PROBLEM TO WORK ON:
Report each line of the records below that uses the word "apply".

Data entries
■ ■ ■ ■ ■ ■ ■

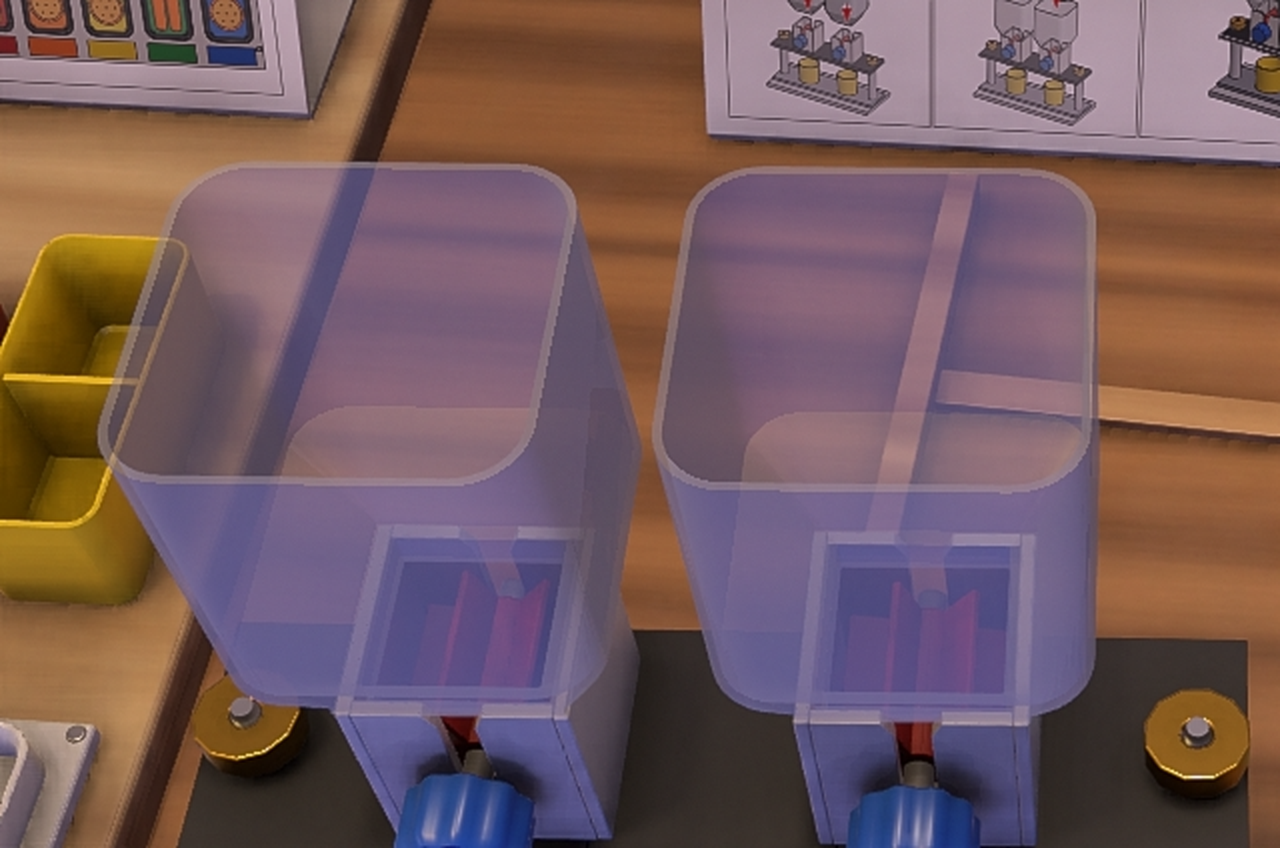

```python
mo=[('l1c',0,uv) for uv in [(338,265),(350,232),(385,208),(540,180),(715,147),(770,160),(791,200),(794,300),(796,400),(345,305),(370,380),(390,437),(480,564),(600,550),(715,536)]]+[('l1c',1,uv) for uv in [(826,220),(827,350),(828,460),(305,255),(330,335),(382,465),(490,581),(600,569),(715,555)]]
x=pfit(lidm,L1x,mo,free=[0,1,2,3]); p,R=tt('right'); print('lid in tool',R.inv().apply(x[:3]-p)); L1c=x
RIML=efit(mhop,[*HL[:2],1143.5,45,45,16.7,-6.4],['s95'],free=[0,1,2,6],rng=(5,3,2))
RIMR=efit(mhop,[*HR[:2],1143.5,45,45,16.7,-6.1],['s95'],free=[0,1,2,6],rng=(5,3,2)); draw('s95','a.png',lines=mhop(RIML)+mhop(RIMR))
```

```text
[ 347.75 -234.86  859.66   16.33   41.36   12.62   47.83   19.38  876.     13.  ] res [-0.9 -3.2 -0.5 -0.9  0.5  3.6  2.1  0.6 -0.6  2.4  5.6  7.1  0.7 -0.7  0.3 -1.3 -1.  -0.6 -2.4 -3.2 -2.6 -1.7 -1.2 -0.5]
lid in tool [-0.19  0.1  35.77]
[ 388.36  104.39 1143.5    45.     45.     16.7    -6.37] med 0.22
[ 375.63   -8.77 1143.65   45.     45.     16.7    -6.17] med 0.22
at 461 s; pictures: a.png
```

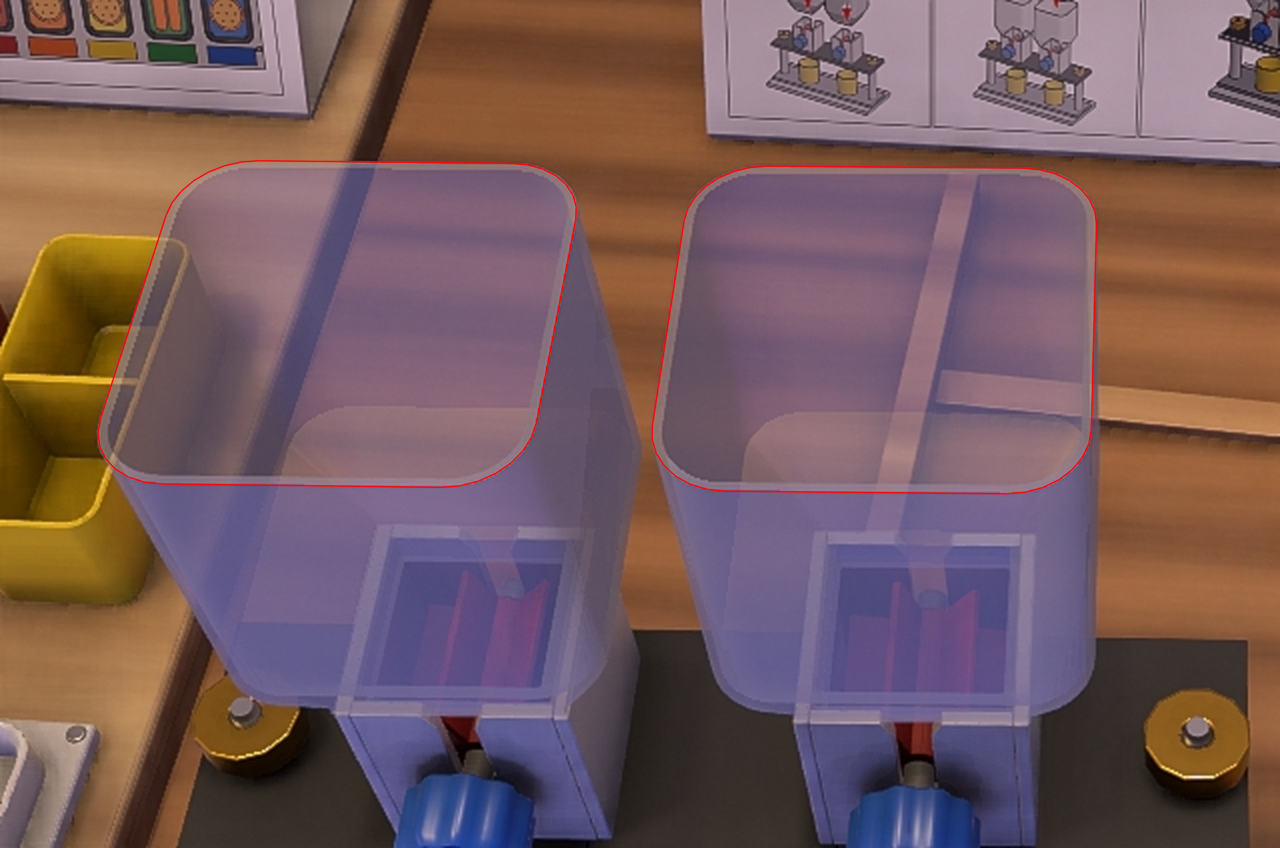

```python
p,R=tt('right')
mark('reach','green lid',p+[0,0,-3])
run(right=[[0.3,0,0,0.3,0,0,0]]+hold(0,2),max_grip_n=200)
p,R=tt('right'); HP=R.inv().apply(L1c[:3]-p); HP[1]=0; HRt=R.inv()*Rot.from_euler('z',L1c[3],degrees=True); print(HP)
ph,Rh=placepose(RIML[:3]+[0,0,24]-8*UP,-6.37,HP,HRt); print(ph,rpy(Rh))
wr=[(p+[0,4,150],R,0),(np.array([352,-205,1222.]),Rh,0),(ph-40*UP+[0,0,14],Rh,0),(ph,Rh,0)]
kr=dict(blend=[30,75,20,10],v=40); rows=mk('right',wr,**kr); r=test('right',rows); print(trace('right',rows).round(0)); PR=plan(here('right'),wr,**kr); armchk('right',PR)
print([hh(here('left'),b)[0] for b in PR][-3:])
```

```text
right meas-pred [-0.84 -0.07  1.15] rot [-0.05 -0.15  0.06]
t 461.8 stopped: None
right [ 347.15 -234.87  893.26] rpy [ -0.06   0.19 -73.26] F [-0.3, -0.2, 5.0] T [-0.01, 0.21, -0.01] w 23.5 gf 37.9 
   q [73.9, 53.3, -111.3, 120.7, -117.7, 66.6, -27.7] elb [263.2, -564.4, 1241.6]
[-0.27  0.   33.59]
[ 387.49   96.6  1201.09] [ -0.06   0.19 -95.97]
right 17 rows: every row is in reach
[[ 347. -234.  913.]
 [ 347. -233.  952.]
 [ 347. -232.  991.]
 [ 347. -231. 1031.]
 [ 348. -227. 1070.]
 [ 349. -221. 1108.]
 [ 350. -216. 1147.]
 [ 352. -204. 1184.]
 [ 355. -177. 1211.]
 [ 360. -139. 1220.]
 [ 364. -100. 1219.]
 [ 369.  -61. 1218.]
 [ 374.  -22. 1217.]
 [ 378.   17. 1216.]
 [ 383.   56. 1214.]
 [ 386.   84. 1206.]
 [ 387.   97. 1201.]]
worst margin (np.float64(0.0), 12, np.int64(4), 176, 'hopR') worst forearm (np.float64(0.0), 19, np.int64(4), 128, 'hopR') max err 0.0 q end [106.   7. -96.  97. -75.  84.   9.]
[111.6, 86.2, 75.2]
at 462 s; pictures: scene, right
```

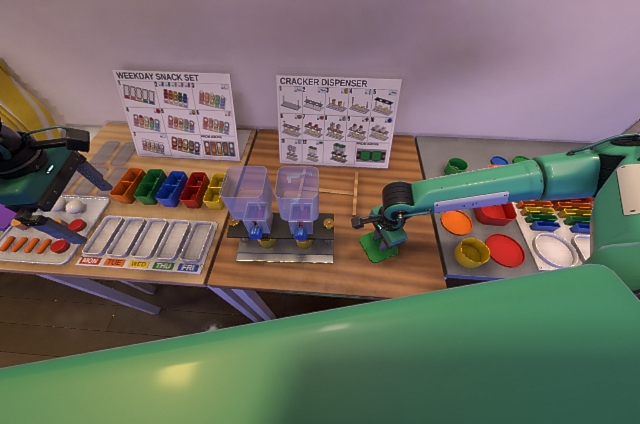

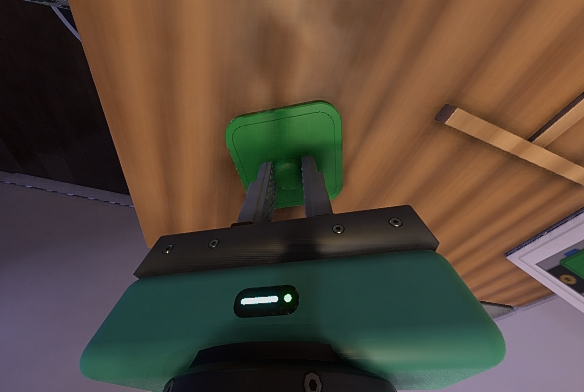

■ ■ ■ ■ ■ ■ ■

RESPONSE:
x=pfit(lidm,L1x,mo,free=[0,1,2,3]); p,R=tt('right'); print('lid in tool',R.inv().apply(x[:3]-p)); L1c=x
p,R=tt('right'); HP=R.inv().apply(L1c[:3]-p); HP[1]=0; HRt=R.inv()*Rot.from_euler('z',L1c[3],degrees=True); print(HP)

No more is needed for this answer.